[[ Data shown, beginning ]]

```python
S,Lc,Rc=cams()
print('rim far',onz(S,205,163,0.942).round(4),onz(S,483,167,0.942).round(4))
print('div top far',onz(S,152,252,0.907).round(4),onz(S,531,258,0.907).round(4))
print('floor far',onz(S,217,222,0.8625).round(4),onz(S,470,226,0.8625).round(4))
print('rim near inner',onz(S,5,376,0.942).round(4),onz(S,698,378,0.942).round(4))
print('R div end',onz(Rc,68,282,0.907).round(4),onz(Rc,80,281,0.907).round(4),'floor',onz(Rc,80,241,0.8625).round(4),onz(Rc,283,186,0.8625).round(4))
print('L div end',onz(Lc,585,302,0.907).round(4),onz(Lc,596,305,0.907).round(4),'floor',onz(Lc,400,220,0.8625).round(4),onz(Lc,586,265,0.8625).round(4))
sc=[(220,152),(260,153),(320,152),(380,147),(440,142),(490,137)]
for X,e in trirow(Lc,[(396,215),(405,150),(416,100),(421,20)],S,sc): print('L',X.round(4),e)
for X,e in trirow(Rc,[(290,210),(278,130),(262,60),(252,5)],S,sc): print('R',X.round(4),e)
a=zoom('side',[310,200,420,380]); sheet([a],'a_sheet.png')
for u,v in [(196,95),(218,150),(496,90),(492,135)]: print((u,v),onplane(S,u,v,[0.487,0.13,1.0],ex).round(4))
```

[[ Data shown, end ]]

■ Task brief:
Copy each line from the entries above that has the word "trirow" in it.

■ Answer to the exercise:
for X,e in trirow(Lc,[(396,215),(405,150),(416,100),(421,20)],S,sc): print('L',X.round(4),e)
for X,e in trirow(Rc,[(290,210),(278,130),(262,60),(252,5)],S,sc): print('R',X.round(4),e)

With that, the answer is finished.